The concept of supercomputers can seem like a fantasy to everyday business leaders and not relevant to their own operational challenges. However, the same POWER microprocessor architecture that provides the muscle behind Sequoia also drives many of the world’s enterprise computing systems. Combining the knowledge we’ve gained from supercomputer work, our Power Systems line of servers and industrial-strength, highly secure virtualization technologies, we are helping businesses of all sizes deliver new services faster with higher quality and superior economics.

A prime example of this is in the area of business analytics. In today’s fast-paced marketplace, simply managing information is no longer enough. Companies need to make decisions quicker than ever before and those decisions must be based on facts. Data can provide those facts, but with vast amounts of data available from many sources – such as transaction records of credit card purchases, posts to social media sites, or cell phone GPS signals – it can be overwhelming. Some organizations are finding that there is simply too much data, and too little time and resources to make sense of it all.

Business analytics solutions can help organizations examine that vast amount of data quickly to spot trends and anomalies, and make it actionable through predictive modeling. More insight into current and target customers is an opportunity for every business to build loyalty and gain competitive advantage. The key is implementing a system that enables people to be proactive, rather than reactive, about customer demands and shifts in the marketplace.

Just as a supercomputer can compute trillions of calculations per second when its system is tuned to the scientific task at hand, business analytics software that runs on a server platform that’s optimized for that purpose can really make a distinct performance difference. You can also significantly lower your total computing costs by taking a workload optimized approach to business analytics systems design versus a “one-size fits all” approach.
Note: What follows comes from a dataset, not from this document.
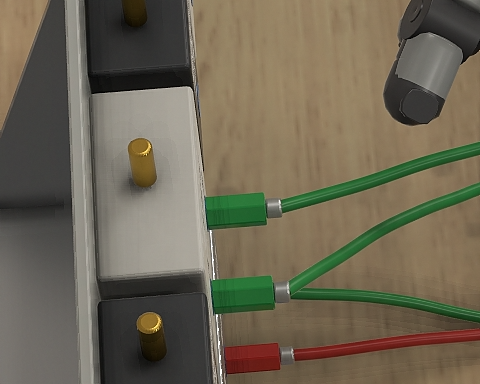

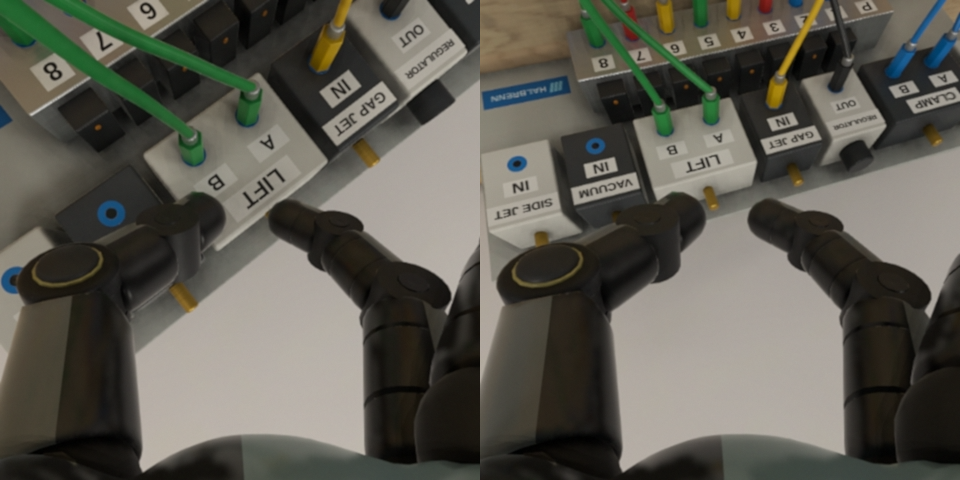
Turning information into world-changing insights is not just the domain of complex scientific projects. Your organization’s success does not necessarily require the ability to carry out 16 quadrillion calculations a second. What it needs is to be smarter – about the computing systems it uses to anticipate and react to your customers’ needs. In this way, you could say that business analytics has become the equivalent of high performance computing for everyday businesses. Because making computing smarter is beneficial for organizations of every size.